= Hoyle's agar =

Selective bacterial growth medium

Hoyle's agar is a selective medium for culture devised by Leslie Hoyle of the University of Leeds in the UK. Hoyle outlined the background, formulation, preparation, properties and performance in the article A Tellurite Blood-Agar Medium for the Rapid Diagnosis of Diphtheria published in The Lancet in February 1941.

The medium uses tellurite to differentially select Corynebacterium diphtheriae from other upper respiratory tract flora. It appears cream to yellow colored and takes the form of a free-floating powder.
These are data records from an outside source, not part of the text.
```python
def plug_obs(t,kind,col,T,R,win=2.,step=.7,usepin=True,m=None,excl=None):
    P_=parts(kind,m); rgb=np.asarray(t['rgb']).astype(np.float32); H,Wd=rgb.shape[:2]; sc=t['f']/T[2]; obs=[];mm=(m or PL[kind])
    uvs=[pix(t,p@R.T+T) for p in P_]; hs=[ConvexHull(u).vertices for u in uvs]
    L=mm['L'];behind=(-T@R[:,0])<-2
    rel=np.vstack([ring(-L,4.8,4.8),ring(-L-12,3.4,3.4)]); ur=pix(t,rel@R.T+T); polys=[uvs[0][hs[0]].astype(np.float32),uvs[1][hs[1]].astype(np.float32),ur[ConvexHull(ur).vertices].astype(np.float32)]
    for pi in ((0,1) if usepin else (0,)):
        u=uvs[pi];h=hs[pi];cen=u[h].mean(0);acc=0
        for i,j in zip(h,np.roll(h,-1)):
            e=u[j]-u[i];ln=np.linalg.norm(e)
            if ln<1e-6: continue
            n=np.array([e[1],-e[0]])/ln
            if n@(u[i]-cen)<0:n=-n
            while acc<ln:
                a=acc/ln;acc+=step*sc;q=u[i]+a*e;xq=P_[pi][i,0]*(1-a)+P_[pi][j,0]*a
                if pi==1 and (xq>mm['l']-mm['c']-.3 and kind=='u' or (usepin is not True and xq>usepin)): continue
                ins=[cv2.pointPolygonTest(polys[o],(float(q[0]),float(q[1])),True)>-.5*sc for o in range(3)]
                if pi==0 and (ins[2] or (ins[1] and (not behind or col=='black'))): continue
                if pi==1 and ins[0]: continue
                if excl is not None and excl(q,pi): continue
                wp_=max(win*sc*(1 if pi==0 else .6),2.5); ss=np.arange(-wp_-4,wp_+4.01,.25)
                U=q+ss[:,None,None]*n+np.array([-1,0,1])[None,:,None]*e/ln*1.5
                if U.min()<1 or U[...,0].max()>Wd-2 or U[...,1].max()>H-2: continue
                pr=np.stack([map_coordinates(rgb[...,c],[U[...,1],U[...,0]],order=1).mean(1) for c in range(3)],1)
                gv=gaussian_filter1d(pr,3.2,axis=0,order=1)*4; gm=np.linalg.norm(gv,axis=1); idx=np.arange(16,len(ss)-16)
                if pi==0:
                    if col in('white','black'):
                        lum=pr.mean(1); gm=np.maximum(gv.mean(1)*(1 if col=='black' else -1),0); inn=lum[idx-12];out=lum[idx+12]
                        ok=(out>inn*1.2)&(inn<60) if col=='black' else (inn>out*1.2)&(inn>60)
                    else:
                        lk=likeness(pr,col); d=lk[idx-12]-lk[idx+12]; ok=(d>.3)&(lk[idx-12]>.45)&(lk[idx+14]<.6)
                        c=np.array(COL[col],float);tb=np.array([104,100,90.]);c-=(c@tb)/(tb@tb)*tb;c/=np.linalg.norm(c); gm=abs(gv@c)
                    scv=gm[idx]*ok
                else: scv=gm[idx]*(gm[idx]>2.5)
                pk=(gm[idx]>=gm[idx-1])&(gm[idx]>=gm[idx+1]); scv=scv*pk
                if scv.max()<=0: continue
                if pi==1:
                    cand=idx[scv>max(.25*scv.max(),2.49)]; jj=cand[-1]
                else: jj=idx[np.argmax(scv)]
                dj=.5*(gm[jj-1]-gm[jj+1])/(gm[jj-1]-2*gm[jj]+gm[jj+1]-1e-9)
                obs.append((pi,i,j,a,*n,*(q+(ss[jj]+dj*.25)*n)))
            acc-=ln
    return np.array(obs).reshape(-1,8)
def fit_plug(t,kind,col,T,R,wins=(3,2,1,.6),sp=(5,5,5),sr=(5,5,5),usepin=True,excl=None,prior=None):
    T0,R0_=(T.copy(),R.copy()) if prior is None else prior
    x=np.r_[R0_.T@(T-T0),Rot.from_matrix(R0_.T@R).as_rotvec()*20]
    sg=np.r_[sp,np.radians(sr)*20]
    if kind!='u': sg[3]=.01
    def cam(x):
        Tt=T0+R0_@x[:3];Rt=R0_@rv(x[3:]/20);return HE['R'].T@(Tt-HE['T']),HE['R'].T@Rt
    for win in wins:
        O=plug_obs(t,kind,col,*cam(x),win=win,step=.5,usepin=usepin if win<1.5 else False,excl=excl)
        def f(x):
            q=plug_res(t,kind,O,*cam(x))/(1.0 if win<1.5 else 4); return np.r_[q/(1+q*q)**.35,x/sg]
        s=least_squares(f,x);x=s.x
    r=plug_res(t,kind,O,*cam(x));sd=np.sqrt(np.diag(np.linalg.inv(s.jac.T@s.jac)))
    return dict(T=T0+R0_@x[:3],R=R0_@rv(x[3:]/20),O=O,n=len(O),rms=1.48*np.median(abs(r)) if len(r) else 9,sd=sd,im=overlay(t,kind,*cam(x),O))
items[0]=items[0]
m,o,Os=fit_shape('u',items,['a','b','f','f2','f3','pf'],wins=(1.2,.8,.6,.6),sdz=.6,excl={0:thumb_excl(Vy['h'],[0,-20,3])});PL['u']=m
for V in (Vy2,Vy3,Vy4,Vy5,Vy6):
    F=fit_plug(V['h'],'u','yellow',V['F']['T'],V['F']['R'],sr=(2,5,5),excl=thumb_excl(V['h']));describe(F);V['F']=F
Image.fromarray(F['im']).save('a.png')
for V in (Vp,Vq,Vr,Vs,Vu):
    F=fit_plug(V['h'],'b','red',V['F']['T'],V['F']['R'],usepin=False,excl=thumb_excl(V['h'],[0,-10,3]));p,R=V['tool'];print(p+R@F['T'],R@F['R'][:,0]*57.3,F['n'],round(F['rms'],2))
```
It is a modification of Neill's medium although Hoyle stated in the article that "it bears little relation to the Neill's medium from which it was derived [...]".

Hoyle's tellurite agar contains:

| Proteose peptone | 10 g/L |
| Beef extract | 10 g/L |
| Sodium chloride | 5 g/L |
| Blood, laked |  |
| Tellurite | 0.35 g/L |
| Agar | 15 g/L |

The medium inhibits growth of Gram-negative bacteria and many Gram-positive bacteria, and reduction of the tellurite is characteristic of corynebacteria (though not entirely exclusive to them). Microscopic examination of samples of suspected colonies, using Neisser differential staining, is required for confirmation.